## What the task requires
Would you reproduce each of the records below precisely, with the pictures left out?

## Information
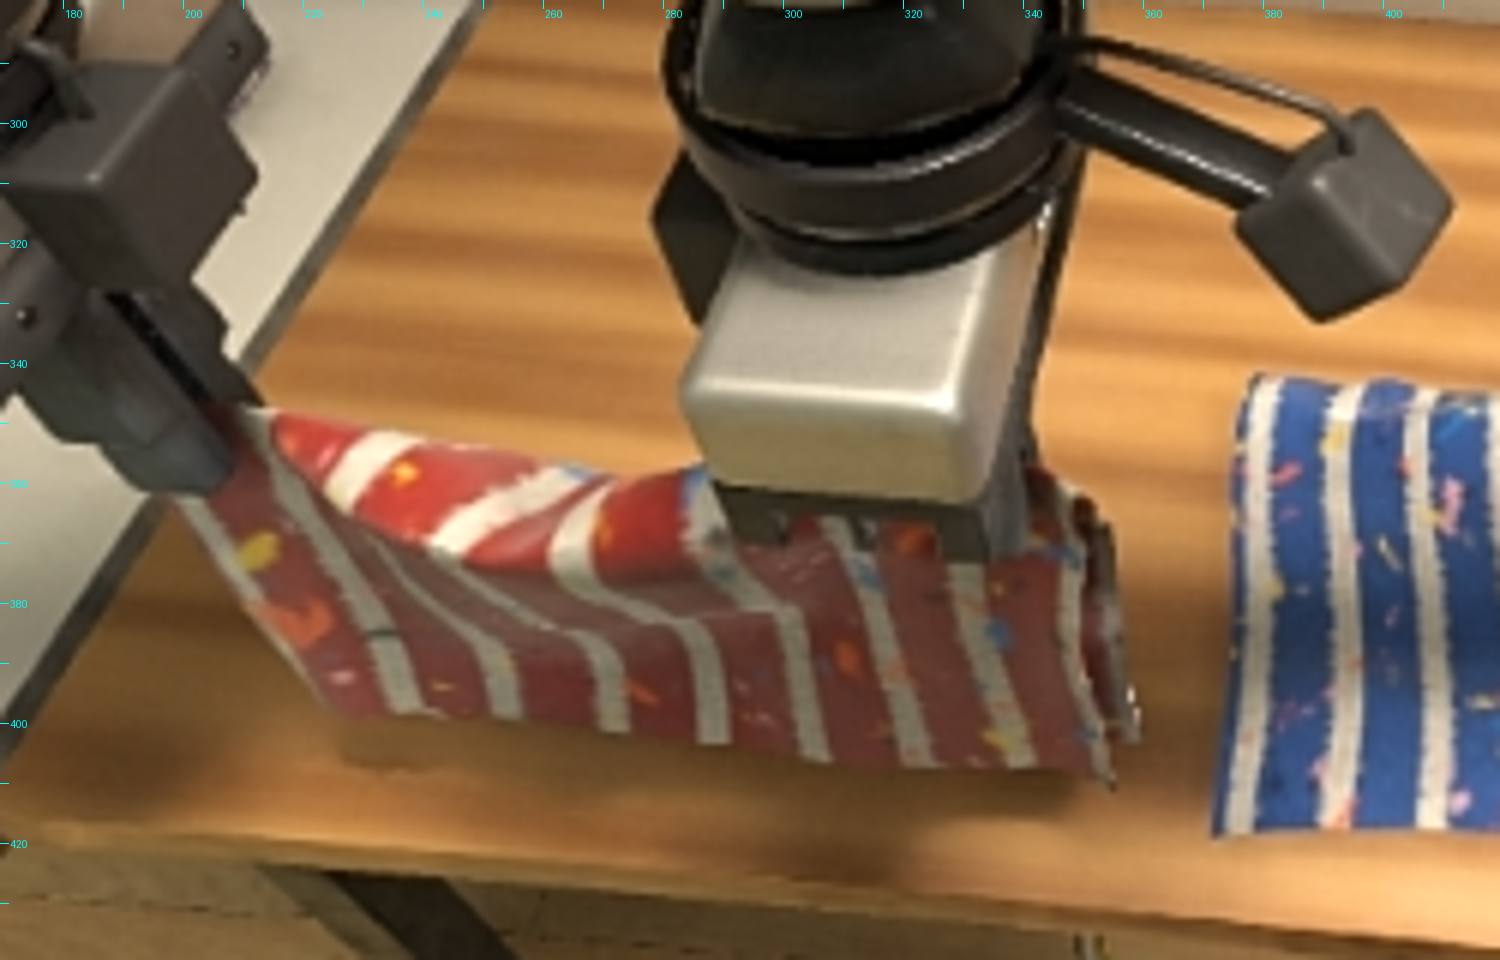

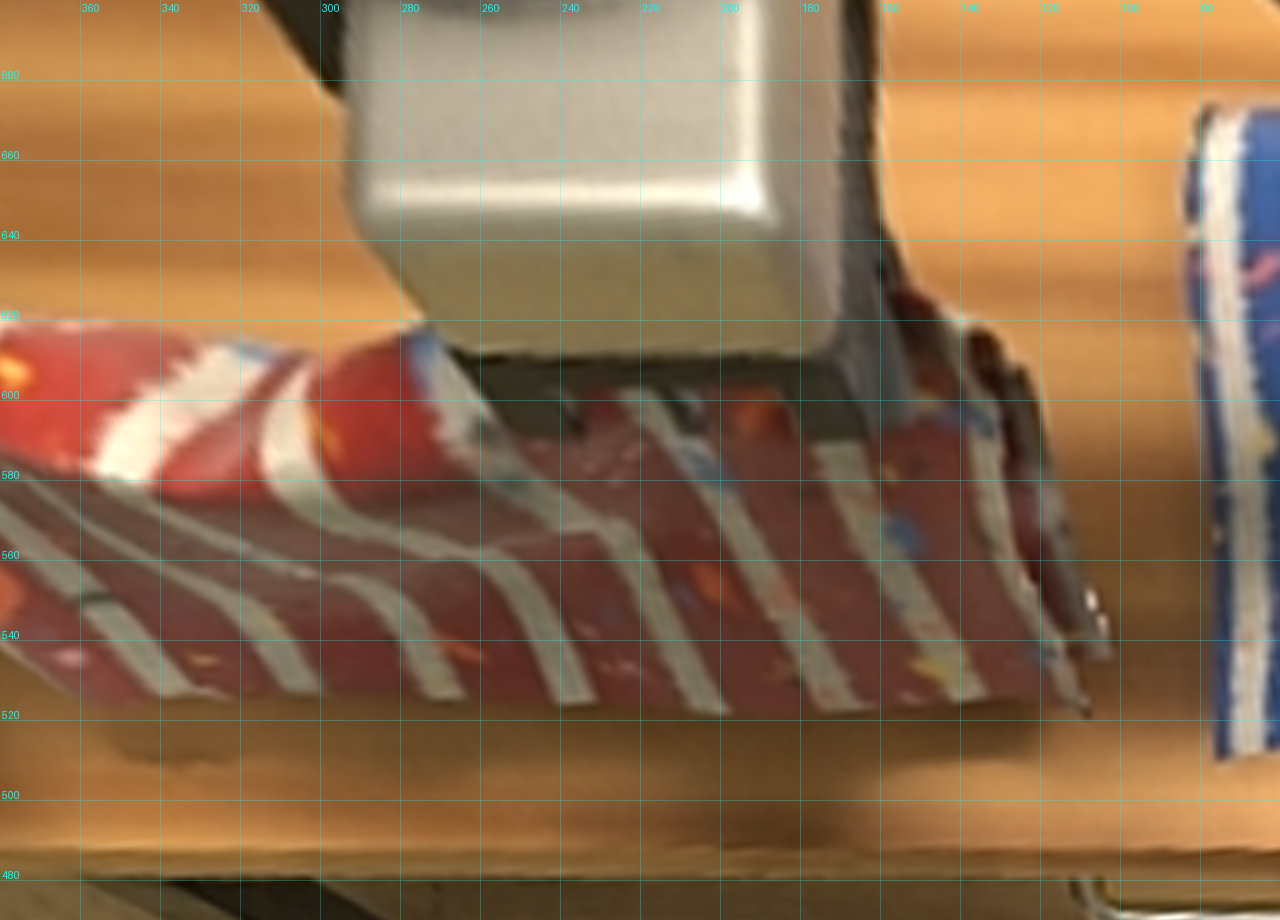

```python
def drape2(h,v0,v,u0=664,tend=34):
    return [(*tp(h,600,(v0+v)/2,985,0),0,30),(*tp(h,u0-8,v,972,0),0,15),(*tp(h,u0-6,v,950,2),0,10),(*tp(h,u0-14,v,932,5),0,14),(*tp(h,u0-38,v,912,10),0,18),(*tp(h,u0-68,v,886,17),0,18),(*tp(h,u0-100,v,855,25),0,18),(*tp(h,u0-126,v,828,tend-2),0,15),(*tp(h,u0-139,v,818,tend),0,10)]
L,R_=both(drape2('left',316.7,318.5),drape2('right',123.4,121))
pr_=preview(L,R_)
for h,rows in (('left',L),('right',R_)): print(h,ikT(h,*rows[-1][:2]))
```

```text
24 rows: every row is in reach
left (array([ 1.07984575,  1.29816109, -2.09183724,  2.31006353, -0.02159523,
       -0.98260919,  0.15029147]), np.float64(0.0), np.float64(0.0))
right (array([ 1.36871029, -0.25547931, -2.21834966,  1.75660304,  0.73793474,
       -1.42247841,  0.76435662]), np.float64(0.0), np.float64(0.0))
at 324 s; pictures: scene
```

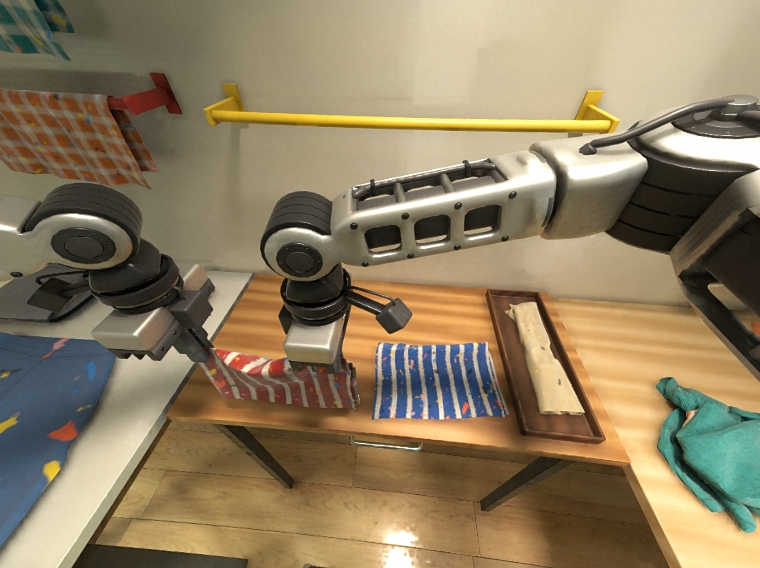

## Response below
```python
def drape2(h,v0,v,u0=664,tend=34):
    return [(*tp(h,600,(v0+v)/2,985,0),0,30),(*tp(h,u0-8,v,972,0),0,15),(*tp(h,u0-6,v,950,2),0,10),(*tp(h,u0-14,v,932,5),0,14),(*tp(h,u0-38,v,912,10),0,18),(*tp(h,u0-68,v,886,17),0,18),(*tp(h,u0-100,v,855,25),0,18),(*tp(h,u0-126,v,828,tend-2),0,15),(*tp(h,u0-139,v,818,tend),0,10)]
L,R_=both(drape2('left',316.7,318.5),drape2('right',123.4,121))
pr_=preview(L,R_)
for h,rows in (('left',L),('right',R_)): print(h,ikT(h,*rows[-1][:2]))
```

```text
24 rows: every row is in reach
left (array([ 1.07984575,  1.29816109, -2.09183724,  2.31006353, -0.02159523,
       -0.98260919,  0.15029147]), np.float64(0.0), np.float64(0.0))
right (array([ 1.36871029, -0.25547931, -2.21834966,  1.75660304,  0.73793474,
       -1.42247841,  0.76435662]), np.float64(0.0), np.float64(0.0))
at 324 s; pictures: scene
```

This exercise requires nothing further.